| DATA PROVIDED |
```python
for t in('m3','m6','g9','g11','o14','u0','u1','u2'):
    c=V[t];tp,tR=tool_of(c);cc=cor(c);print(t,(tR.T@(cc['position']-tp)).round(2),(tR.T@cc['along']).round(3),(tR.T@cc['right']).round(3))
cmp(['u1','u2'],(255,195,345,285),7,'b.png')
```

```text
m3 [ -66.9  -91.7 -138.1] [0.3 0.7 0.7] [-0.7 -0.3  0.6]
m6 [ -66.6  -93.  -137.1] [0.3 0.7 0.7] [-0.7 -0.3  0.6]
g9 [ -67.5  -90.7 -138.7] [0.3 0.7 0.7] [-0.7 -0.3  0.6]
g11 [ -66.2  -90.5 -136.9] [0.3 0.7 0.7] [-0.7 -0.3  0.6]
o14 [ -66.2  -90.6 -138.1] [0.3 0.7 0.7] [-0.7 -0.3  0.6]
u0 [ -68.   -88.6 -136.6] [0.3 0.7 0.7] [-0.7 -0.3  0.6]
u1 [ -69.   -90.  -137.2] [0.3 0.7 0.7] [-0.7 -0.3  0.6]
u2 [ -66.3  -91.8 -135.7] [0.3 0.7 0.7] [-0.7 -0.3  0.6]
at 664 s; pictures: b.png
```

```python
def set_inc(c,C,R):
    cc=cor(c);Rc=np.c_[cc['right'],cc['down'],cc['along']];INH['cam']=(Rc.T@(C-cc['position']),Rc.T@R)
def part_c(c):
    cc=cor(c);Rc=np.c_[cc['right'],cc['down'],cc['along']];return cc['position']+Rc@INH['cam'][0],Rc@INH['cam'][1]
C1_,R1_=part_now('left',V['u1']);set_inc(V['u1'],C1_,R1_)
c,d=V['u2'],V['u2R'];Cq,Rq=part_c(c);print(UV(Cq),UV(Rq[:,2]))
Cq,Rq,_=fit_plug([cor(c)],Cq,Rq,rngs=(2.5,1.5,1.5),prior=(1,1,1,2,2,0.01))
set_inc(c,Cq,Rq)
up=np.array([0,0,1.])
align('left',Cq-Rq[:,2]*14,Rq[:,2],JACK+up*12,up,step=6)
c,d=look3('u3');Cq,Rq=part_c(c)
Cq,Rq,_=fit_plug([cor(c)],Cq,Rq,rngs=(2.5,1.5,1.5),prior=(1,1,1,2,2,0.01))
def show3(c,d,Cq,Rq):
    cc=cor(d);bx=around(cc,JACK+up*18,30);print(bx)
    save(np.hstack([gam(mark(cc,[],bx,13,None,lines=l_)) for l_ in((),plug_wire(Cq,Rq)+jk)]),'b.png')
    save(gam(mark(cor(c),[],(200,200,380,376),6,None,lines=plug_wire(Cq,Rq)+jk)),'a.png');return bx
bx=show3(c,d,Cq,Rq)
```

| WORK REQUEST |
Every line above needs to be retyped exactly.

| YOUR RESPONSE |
```python
for t in('m3','m6','g9','g11','o14','u0','u1','u2'):
    c=V[t];tp,tR=tool_of(c);cc=cor(c);print(t,(tR.T@(cc['position']-tp)).round(2),(tR.T@cc['along']).round(3),(tR.T@cc['right']).round(3))
cmp(['u1','u2'],(255,195,345,285),7,'b.png')
```

```text
m3 [ -66.9  -91.7 -138.1] [0.3 0.7 0.7] [-0.7 -0.3  0.6]
m6 [ -66.6  -93.  -137.1] [0.3 0.7 0.7] [-0.7 -0.3  0.6]
g9 [ -67.5  -90.7 -138.7] [0.3 0.7 0.7] [-0.7 -0.3  0.6]
g11 [ -66.2  -90.5 -136.9] [0.3 0.7 0.7] [-0.7 -0.3  0.6]
o14 [ -66.2  -90.6 -138.1] [0.3 0.7 0.7] [-0.7 -0.3  0.6]
u0 [ -68.   -88.6 -136.6] [0.3 0.7 0.7] [-0.7 -0.3  0.6]
u1 [ -69.   -90.  -137.2] [0.3 0.7 0.7] [-0.7 -0.3  0.6]
u2 [ -66.3  -91.8 -135.7] [0.3 0.7 0.7] [-0.7 -0.3  0.6]
at 664 s; pictures: b.png
```

```python
def set_inc(c,C,R):
    cc=cor(c);Rc=np.c_[cc['right'],cc['down'],cc['along']];INH['cam']=(Rc.T@(C-cc['position']),Rc.T@R)
def part_c(c):
    cc=cor(c);Rc=np.c_[cc['right'],cc['down'],cc['along']];return cc['position']+Rc@INH['cam'][0],Rc@INH['cam'][1]
C1_,R1_=part_now('left',V['u1']);set_inc(V['u1'],C1_,R1_)
c,d=V['u2'],V['u2R'];Cq,Rq=part_c(c);print(UV(Cq),UV(Rq[:,2]))
Cq,Rq,_=fit_plug([cor(c)],Cq,Rq,rngs=(2.5,1.5,1.5),prior=(1,1,1,2,2,0.01))
set_inc(c,Cq,Rq)
up=np.array([0,0,1.])
align('left',Cq-Rq[:,2]*14,Rq[:,2],JACK+up*12,up,step=6)
c,d=look3('u3');Cq,Rq=part_c(c)
Cq,Rq,_=fit_plug([cor(c)],Cq,Rq,rngs=(2.5,1.5,1.5),prior=(1,1,1,2,2,0.01))
def show3(c,d,Cq,Rq):
    cc=cor(d);bx=around(cc,JACK+up*18,30);print(bx)
    save(np.hstack([gam(mark(cc,[],bx,13,None,lines=l_)) for l_ in((),plug_wire(Cq,Rq)+jk)]),'b.png')
    save(gam(mark(cor(c),[],(200,200,380,376),6,None,lines=plug_wire(Cq,Rq)+jk)),'a.png');return bx
bx=show3(c,d,Cq,Rq)
```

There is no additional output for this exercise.